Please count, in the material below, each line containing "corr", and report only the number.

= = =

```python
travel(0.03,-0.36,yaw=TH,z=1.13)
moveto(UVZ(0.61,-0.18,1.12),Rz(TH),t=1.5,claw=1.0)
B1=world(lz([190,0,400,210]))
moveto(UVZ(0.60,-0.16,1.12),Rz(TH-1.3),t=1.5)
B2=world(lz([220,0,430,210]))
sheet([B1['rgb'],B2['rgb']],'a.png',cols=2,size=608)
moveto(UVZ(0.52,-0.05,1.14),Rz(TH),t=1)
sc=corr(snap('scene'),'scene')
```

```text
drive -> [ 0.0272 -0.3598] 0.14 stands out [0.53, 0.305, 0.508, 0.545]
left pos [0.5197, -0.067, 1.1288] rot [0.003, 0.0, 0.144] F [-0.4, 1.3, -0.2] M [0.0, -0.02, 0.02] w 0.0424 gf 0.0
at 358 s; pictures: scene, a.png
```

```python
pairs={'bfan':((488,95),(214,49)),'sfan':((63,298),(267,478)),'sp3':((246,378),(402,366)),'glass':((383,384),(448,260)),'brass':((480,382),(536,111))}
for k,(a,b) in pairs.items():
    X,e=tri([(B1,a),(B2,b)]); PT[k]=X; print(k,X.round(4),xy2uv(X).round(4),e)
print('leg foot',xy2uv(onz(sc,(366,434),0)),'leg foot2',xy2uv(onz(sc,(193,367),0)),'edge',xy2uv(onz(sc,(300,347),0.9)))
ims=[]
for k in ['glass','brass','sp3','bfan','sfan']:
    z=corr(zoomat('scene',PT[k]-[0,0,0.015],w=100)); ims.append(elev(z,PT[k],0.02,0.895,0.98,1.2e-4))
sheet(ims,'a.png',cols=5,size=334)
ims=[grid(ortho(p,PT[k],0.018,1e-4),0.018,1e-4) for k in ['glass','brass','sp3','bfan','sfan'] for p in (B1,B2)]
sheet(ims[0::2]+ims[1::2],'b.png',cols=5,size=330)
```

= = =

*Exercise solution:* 2